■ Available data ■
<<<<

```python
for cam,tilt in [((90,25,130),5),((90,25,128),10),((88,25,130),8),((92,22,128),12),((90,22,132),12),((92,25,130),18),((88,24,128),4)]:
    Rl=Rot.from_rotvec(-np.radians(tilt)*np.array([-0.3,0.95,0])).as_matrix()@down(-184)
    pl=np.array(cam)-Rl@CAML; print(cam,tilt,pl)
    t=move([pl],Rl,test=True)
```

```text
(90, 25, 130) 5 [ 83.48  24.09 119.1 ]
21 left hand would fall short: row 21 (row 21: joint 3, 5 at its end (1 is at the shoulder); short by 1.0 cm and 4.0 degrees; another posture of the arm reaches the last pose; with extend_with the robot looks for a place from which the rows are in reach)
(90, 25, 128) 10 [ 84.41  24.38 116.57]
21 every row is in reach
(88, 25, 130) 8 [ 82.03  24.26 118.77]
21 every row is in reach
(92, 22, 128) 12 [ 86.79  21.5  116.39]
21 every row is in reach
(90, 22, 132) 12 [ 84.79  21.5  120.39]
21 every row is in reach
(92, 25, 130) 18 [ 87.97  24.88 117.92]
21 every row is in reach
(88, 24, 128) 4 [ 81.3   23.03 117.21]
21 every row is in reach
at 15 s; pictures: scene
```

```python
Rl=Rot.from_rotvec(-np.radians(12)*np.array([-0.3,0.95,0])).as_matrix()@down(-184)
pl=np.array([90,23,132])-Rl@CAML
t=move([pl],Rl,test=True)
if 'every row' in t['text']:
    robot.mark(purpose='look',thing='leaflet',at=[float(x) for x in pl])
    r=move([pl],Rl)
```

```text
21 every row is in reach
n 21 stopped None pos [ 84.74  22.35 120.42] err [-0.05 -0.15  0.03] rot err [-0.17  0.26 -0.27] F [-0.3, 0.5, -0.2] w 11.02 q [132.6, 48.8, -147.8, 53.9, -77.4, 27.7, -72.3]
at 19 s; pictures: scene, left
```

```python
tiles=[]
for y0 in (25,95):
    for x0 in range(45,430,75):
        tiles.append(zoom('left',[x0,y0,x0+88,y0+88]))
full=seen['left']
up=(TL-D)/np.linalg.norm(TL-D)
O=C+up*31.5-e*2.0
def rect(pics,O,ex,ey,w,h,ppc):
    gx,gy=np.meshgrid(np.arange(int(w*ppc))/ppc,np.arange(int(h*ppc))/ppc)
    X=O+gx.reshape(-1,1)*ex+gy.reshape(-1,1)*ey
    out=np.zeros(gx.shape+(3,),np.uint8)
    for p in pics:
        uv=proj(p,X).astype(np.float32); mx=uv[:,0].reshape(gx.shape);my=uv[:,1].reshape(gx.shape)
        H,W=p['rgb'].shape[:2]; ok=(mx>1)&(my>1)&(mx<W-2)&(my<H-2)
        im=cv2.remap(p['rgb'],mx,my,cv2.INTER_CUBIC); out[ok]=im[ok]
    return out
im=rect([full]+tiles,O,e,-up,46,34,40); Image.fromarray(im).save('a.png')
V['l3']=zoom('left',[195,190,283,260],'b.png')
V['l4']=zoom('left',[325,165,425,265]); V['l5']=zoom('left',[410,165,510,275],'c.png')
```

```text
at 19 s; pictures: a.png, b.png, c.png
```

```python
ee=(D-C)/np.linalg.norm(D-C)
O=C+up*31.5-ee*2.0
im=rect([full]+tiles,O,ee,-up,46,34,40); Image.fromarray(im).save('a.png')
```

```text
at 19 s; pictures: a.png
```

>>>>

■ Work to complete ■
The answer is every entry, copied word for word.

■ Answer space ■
```python
for cam,tilt in [((90,25,130),5),((90,25,128),10),((88,25,130),8),((92,22,128),12),((90,22,132),12),((92,25,130),18),((88,24,128),4)]:
    Rl=Rot.from_rotvec(-np.radians(tilt)*np.array([-0.3,0.95,0])).as_matrix()@down(-184)
    pl=np.array(cam)-Rl@CAML; print(cam,tilt,pl)
    t=move([pl],Rl,test=True)
```

```text
(90, 25, 130) 5 [ 83.48  24.09 119.1 ]
21 left hand would fall short: row 21 (row 21: joint 3, 5 at its end (1 is at the shoulder); short by 1.0 cm and 4.0 degrees; another posture of the arm reaches the last pose; with extend_with the robot looks for a place from which the rows are in reach)
(90, 25, 128) 10 [ 84.41  24.38 116.57]
21 every row is in reach
(88, 25, 130) 8 [ 82.03  24.26 118.77]
21 every row is in reach
(92, 22, 128) 12 [ 86.79  21.5  116.39]
21 every row is in reach
(90, 22, 132) 12 [ 84.79  21.5  120.39]
21 every row is in reach
(92, 25, 130) 18 [ 87.97  24.88 117.92]
21 every row is in reach
(88, 24, 128) 4 [ 81.3   23.03 117.21]
21 every row is in reach
at 15 s; pictures: scene
```

```python
Rl=Rot.from_rotvec(-np.radians(12)*np.array([-0.3,0.95,0])).as_matrix()@down(-184)
pl=np.array([90,23,132])-Rl@CAML
t=move([pl],Rl,test=True)
if 'every row' in t['text']:
    robot.mark(purpose='look',thing='leaflet',at=[float(x) for x in pl])
    r=move([pl],Rl)
```

```text
21 every row is in reach
n 21 stopped None pos [ 84.74  22.35 120.42] err [-0.05 -0.15  0.03] rot err [-0.17  0.26 -0.27] F [-0.3, 0.5, -0.2] w 11.02 q [132.6, 48.8, -147.8, 53.9, -77.4, 27.7, -72.3]
at 19 s; pictures: scene, left
```

```python
tiles=[]
for y0 in (25,95):
    for x0 in range(45,430,75):
        tiles.append(zoom('left',[x0,y0,x0+88,y0+88]))
full=seen['left']
up=(TL-D)/np.linalg.norm(TL-D)
O=C+up*31.5-e*2.0
def rect(pics,O,ex,ey,w,h,ppc):
    gx,gy=np.meshgrid(np.arange(int(w*ppc))/ppc,np.arange(int(h*ppc))/ppc)
    X=O+gx.reshape(-1,1)*ex+gy.reshape(-1,1)*ey
    out=np.zeros(gx.shape+(3,),np.uint8)
    for p in pics:
        uv=proj(p,X).astype(np.float32); mx=uv[:,0].reshape(gx.shape);my=uv[:,1].reshape(gx.shape)
        H,W=p['rgb'].shape[:2]; ok=(mx>1)&(my>1)&(mx<W-2)&(my<H-2)
        im=cv2.remap(p['rgb'],mx,my,cv2.INTER_CUBIC); out[ok]=im[ok]
    return out
im=rect([full]+tiles,O,e,-up,46,34,40); Image.fromarray(im).save('a.png')
V['l3']=zoom('left',[195,190,283,260],'b.png')
V['l4']=zoom('left',[325,165,425,265]); V['l5']=zoom('left',[410,165,510,275],'c.png')
```

```text
at 19 s; pictures: a.png, b.png, c.png
```

```python
ee=(D-C)/np.linalg.norm(D-C)
O=C+up*31.5-ee*2.0
im=rect([full]+tiles,O,ee,-up,46,34,40); Image.fromarray(im).save('a.png')
```

```text
at 19 s; pictures: a.png
```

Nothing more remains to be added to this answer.